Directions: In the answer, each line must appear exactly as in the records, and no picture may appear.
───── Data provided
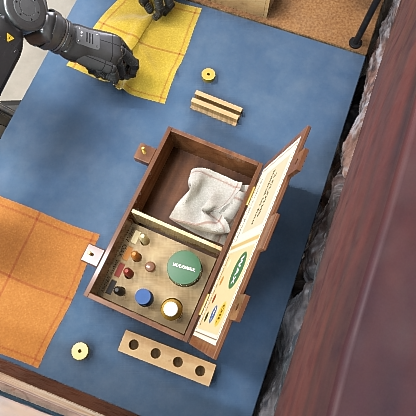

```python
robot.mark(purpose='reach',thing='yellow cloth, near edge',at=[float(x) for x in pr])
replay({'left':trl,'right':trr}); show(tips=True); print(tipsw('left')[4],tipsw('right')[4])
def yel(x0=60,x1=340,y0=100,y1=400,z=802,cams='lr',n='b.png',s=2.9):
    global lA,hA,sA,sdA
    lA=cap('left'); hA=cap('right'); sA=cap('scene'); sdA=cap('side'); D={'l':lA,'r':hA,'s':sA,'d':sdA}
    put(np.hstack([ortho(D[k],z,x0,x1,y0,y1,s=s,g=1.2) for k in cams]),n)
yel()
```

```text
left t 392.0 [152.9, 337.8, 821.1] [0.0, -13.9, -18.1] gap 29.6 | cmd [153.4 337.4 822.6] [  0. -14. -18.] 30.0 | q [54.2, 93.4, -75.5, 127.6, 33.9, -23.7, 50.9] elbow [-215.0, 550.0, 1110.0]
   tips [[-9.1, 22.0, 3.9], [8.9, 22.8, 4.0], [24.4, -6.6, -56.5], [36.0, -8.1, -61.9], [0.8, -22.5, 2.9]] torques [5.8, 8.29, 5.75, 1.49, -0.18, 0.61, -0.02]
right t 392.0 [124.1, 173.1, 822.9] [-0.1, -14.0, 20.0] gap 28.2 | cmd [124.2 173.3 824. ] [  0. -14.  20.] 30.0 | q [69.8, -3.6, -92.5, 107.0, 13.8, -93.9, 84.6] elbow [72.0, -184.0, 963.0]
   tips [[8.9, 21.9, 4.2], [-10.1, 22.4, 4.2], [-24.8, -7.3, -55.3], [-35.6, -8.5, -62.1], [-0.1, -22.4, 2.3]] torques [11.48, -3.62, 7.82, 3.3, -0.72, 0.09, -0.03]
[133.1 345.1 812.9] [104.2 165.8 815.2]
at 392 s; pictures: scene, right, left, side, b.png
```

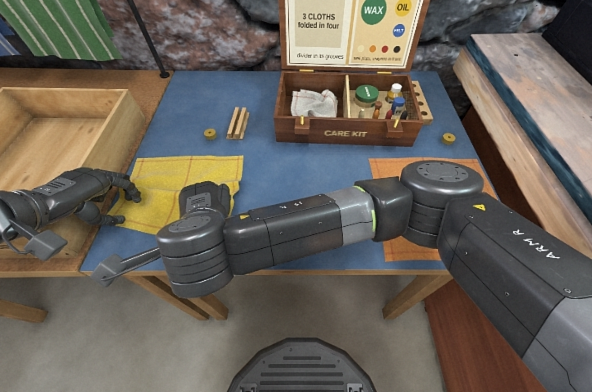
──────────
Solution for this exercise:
```python
robot.mark(purpose='reach',thing='yellow cloth, near edge',at=[float(x) for x in pr])
replay({'left':trl,'right':trr}); show(tips=True); print(tipsw('left')[4],tipsw('right')[4])
def yel(x0=60,x1=340,y0=100,y1=400,z=802,cams='lr',n='b.png',s=2.9):
    global lA,hA,sA,sdA
    lA=cap('left'); hA=cap('right'); sA=cap('scene'); sdA=cap('side'); D={'l':lA,'r':hA,'s':sA,'d':sdA}
    put(np.hstack([ortho(D[k],z,x0,x1,y0,y1,s=s,g=1.2) for k in cams]),n)
yel()
```

```text
left t 392.0 [152.9, 337.8, 821.1] [0.0, -13.9, -18.1] gap 29.6 | cmd [153.4 337.4 822.6] [  0. -14. -18.] 30.0 | q [54.2, 93.4, -75.5, 127.6, 33.9, -23.7, 50.9] elbow [-215.0, 550.0, 1110.0]
   tips [[-9.1, 22.0, 3.9], [8.9, 22.8, 4.0], [24.4, -6.6, -56.5], [36.0, -8.1, -61.9], [0.8, -22.5, 2.9]] torques [5.8, 8.29, 5.75, 1.49, -0.18, 0.61, -0.02]
right t 392.0 [124.1, 173.1, 822.9] [-0.1, -14.0, 20.0] gap 28.2 | cmd [124.2 173.3 824. ] [  0. -14.  20.] 30.0 | q [69.8, -3.6, -92.5, 107.0, 13.8, -93.9, 84.6] elbow [72.0, -184.0, 963.0]
   tips [[8.9, 21.9, 4.2], [-10.1, 22.4, 4.2], [-24.8, -7.3, -55.3], [-35.6, -8.5, -62.1], [-0.1, -22.4, 2.3]] torques [11.48, -3.62, 7.82, 3.3, -0.72, 0.09, -0.03]
[133.1 345.1 812.9] [104.2 165.8 815.2]
at 392 s; pictures: scene, right, left, side, b.png
```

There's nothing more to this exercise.